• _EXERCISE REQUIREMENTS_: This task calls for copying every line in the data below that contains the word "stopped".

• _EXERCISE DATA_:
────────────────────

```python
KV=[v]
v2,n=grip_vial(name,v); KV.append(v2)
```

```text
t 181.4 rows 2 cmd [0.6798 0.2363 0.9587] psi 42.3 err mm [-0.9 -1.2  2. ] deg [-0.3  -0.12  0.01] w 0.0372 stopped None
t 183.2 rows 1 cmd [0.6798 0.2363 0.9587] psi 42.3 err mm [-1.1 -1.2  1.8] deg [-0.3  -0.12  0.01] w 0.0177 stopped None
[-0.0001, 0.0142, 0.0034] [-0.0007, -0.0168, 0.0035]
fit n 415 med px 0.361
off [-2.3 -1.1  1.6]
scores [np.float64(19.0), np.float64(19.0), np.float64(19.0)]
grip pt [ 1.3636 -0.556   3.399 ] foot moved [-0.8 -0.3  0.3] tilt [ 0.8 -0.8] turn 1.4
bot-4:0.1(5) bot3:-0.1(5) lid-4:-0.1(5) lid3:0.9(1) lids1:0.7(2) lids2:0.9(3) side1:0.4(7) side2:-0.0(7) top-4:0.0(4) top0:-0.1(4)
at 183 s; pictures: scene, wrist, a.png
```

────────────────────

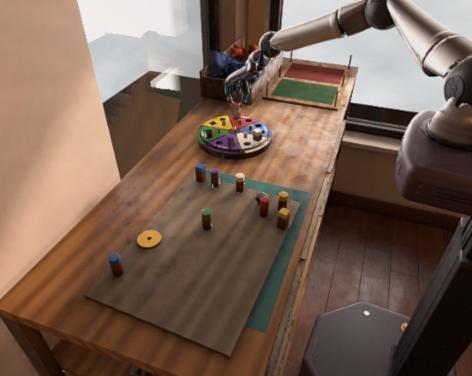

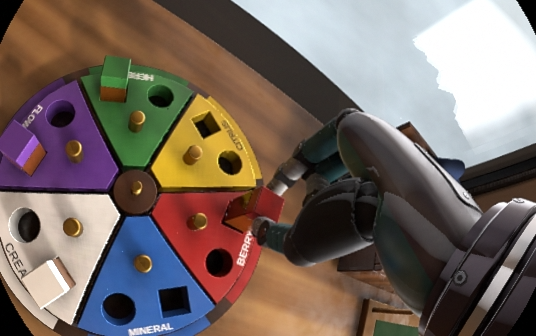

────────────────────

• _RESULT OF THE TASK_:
t 181.4 rows 2 cmd [0.6798 0.2363 0.9587] psi 42.3 err mm [-0.9 -1.2  2. ] deg [-0.3  -0.12  0.01] w 0.0372 stopped None
t 183.2 rows 1 cmd [0.6798 0.2363 0.9587] psi 42.3 err mm [-1.1 -1.2  1.8] deg [-0.3  -0.12  0.01] w 0.0177 stopped None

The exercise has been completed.